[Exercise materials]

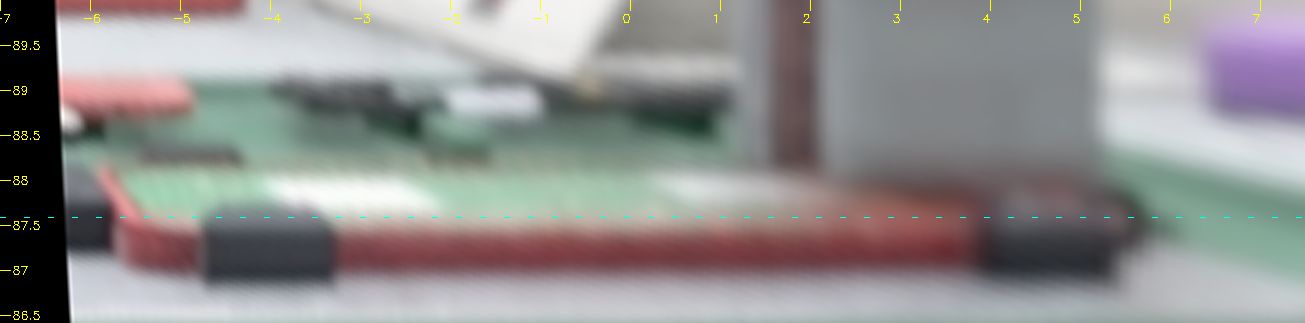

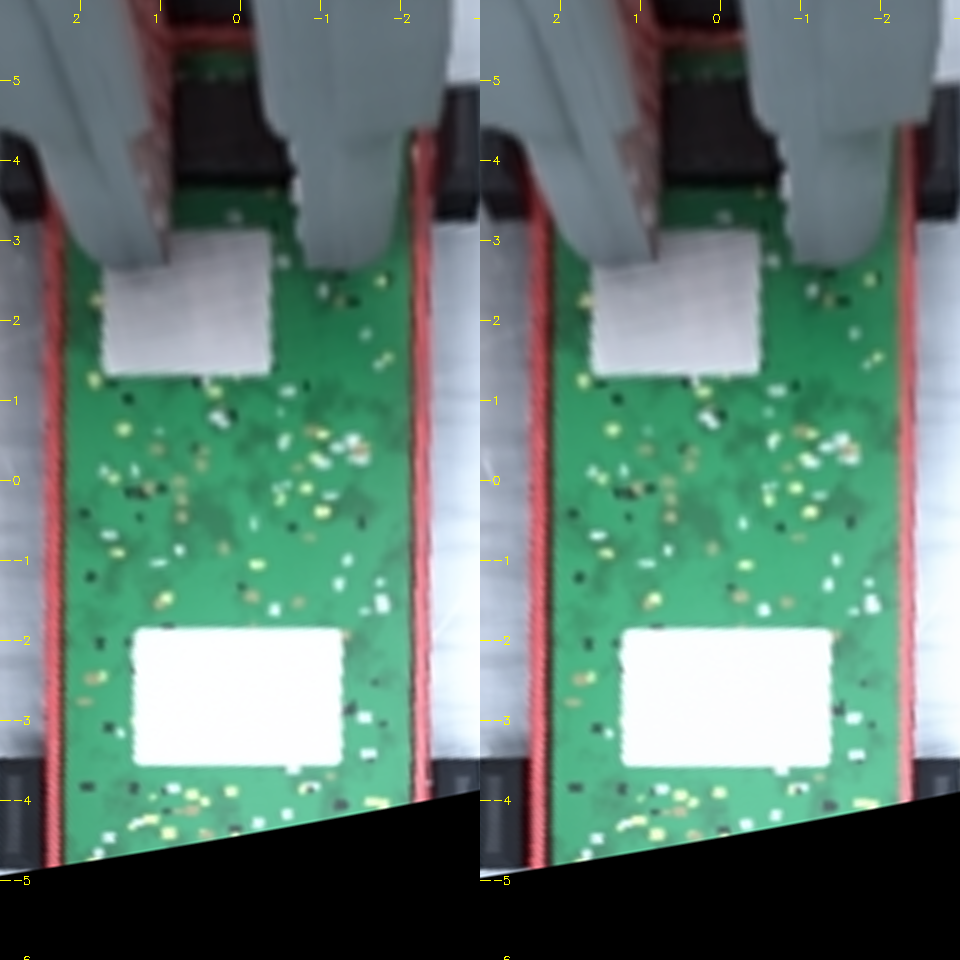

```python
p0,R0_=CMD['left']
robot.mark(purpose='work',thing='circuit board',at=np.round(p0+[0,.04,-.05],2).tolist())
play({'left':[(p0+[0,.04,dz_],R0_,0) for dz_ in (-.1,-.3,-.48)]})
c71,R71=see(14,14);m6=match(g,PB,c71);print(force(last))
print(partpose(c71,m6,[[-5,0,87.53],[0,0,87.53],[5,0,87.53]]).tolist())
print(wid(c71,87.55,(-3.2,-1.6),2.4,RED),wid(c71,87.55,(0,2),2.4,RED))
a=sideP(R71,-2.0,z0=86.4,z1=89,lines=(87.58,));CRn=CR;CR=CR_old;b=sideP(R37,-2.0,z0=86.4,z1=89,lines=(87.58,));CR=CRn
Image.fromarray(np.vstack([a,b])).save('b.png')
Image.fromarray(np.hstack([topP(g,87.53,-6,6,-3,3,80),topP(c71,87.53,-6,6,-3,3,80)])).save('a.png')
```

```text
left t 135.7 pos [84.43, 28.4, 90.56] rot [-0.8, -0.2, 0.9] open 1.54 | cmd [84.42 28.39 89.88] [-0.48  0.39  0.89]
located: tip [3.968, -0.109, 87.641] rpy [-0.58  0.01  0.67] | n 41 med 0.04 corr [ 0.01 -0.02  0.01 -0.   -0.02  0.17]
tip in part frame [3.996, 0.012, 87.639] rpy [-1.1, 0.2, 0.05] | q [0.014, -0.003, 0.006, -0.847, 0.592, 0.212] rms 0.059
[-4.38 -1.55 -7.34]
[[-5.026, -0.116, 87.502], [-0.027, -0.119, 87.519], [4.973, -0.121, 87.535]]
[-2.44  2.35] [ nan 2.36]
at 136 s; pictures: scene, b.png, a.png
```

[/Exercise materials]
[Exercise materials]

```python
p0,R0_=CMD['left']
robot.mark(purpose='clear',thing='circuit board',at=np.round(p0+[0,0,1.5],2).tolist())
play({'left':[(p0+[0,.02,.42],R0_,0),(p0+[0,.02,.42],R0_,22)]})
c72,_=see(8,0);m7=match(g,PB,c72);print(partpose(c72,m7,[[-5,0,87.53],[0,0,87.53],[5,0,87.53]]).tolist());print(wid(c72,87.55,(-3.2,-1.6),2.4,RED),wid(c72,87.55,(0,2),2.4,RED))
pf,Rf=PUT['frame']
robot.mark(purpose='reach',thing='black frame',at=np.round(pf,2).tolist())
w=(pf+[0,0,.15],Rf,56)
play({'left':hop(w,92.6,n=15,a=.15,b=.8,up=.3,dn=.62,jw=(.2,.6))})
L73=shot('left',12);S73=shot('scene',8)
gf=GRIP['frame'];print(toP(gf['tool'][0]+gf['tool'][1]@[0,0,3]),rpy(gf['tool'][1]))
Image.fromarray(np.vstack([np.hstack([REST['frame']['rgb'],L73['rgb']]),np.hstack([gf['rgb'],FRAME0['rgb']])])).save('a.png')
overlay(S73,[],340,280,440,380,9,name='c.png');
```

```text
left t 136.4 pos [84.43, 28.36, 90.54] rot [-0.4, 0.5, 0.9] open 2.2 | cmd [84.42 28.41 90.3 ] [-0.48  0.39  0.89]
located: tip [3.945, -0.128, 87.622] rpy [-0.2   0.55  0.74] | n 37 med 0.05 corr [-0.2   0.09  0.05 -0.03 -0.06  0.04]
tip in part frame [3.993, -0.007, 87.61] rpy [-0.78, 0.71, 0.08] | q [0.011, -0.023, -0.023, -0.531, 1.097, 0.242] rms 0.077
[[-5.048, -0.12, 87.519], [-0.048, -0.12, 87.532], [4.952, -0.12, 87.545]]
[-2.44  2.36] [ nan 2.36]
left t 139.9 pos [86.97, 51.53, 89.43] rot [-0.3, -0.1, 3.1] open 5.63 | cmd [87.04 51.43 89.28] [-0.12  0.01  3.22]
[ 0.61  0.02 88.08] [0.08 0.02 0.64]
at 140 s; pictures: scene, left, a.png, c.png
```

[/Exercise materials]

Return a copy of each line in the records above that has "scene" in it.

at 136 s; pictures: scene, b.png, a.png
L73=shot('left',12);S73=shot('scene',8)
at 140 s; pictures: scene, left, a.png, c.png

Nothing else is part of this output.